The department bases requirements for biosecurity preservative treatments of imported timber on the Australian Standard1604, but limits biosecurity treatments to specifications which have been determined to appropriately protect Australia from biosecurity risks. Stringent requirements are required to protect against large voracious termites and other pests that are exotic to Australia.

For biosecurity purposes, the department requires preservative formulations to comply with the specifications for Hazard Class 2 or above (i.e.
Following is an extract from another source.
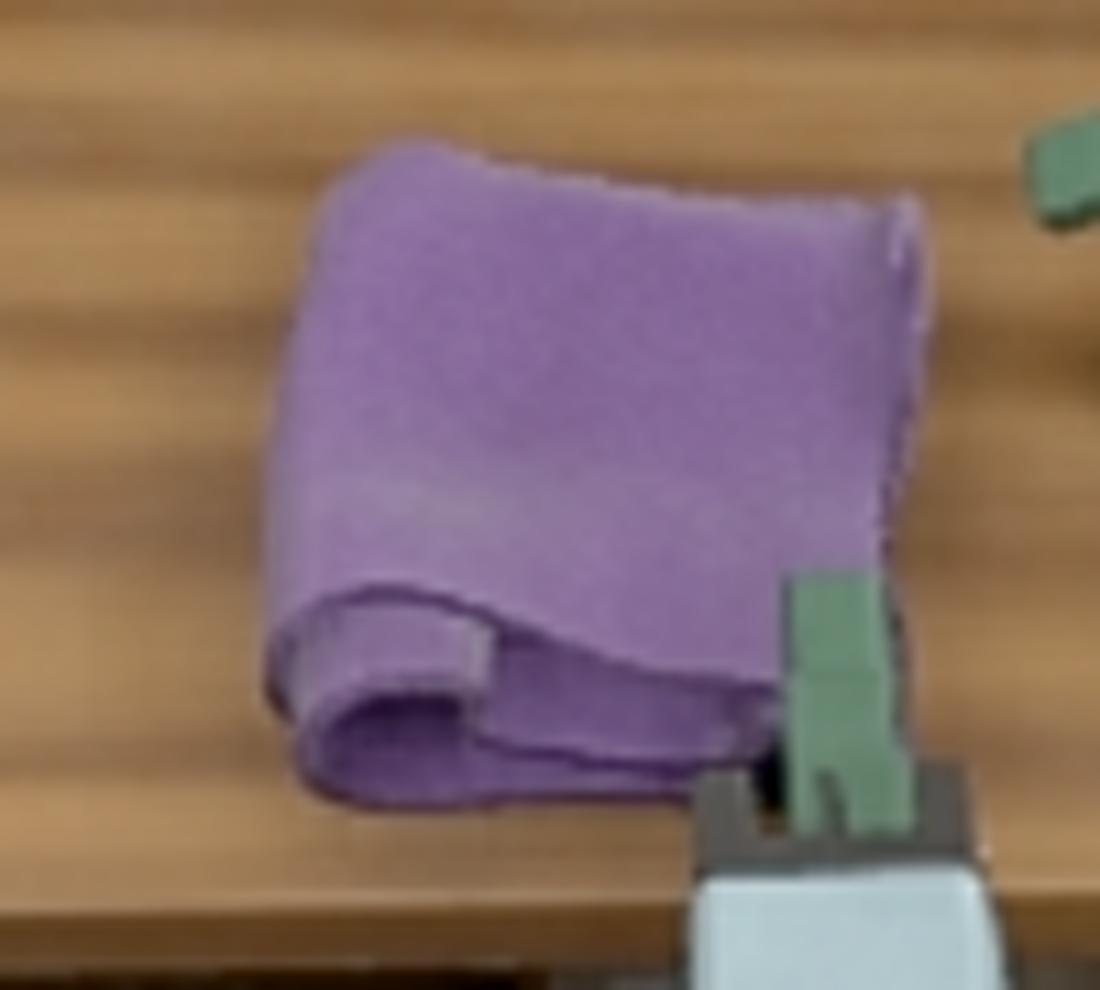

H2-H6) preservatives in the appropriate part of Australian Standards AS 1604 and to meet the associated retention requirements specified for ‘above the tropic of Capricorn’ or ‘all regions’. Treatments only complying to the H1 standards are not acceptable for biosecurity purposes.

The department also requires preservative treatments to be applied using appropriate methods and to meet penetration zone requirements as outlined in full on the Timber permanent preservative treatments requirements webpage.

Note: the Australian Standards only stipulate the chemical class of formulations, not specific trade names of products.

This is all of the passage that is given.